Voldemort haussa les sourcils. Il ne s'était pas attendu à cela. Il ne s'était pas attendu à un Regulus plein de colère et de rancœur.

- Allons, allons, ne sois pas si dur envers ton frère, murmura le mage noir. Tout le monde ne peut pas être aussi sage que toi, Regulus.
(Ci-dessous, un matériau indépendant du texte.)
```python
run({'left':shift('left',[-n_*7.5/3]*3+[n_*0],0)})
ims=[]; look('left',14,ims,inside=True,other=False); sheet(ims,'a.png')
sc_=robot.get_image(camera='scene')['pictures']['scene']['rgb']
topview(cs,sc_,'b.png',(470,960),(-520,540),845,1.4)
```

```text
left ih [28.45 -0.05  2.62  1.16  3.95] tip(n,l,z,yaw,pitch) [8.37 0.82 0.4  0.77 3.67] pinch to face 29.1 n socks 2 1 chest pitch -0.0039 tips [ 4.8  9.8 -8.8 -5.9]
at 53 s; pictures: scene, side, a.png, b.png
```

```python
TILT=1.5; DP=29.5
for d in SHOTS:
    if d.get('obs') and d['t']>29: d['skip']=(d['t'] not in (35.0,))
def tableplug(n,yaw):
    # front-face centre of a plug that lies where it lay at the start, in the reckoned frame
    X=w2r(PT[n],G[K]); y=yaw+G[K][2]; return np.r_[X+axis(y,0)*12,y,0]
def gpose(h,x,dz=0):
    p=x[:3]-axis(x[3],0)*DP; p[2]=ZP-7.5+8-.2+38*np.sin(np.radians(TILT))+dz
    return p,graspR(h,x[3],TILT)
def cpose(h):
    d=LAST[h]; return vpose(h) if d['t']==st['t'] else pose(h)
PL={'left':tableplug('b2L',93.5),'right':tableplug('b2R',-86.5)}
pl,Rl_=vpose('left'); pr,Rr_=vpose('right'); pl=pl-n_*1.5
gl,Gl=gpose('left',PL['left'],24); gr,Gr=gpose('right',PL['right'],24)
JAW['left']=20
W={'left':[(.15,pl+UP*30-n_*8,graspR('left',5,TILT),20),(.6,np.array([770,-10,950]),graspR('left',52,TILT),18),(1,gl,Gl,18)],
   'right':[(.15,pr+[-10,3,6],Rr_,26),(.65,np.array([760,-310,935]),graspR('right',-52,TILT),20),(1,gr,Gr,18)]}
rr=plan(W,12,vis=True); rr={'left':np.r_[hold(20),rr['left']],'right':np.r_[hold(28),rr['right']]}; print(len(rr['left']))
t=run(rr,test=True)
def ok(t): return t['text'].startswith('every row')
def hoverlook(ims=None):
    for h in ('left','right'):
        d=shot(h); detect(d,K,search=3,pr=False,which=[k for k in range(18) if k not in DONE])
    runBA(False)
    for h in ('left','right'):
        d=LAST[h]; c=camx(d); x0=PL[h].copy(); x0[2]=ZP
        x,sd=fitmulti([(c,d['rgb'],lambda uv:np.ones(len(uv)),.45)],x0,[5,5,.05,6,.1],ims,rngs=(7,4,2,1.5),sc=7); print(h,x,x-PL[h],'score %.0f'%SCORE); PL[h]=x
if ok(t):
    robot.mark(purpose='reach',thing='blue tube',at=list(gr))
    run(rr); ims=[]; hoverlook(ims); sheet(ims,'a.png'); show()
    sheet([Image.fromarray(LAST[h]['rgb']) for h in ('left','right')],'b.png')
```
Face à lui, l'héritier Black fulminait. Son visage avait viré au rouge carmin, son souffle était furieux.

- Tout n'est pas perdu, continua Voldemort d'un ton plus ferme. Regulus, il reste encore une chance de redorer l'image de ta famille.

Le sorcier leva les yeux, intrigué, vers le Seigneur des Ténèbres.

- Tu es encore très jeune, mais je décèle chez toi une grande force, annonça Voldemort. Regulus Black, je te propose de devenir le plus jeune mangemort à être jamais entré dans mes rangs. C'est un immense honneur, un honneur que je n'accorde qu'à ceux que je juge dignes d'occuper une telle place. Tu feras partie d'un groupe de sorciers extrêmement puissants, d'un cercle restreint et hautement prisé. Tu seras protégé par tes pairs, et ta place au sommet de la hiérarchie sociale sera assurée à jamais.

L'expression de Regulus se fit alors indéchiffrable, à mi-chemin entre l'effroi et la fierté absolue.

- Je... mon Seigneur... c'est trop d'honneur...
- Non...non, Regulus, c'est exactement ce que tu mérites, répondit doucement Voldemort.
- Que...que dois-je faire pour vous ? demanda le garçon.

Voldemort se laissa tomber sur le dossier de son fauteuil, et un sourire malicieux se dessina sur ses lèvres tandis qu'il observait en silence la réaction de son futur disciple.

- Tu vas ramener Sirius Black parmi les siens, et tu vas t'assurer qu'il plaide allégeance au Seigneur des Ténèbres.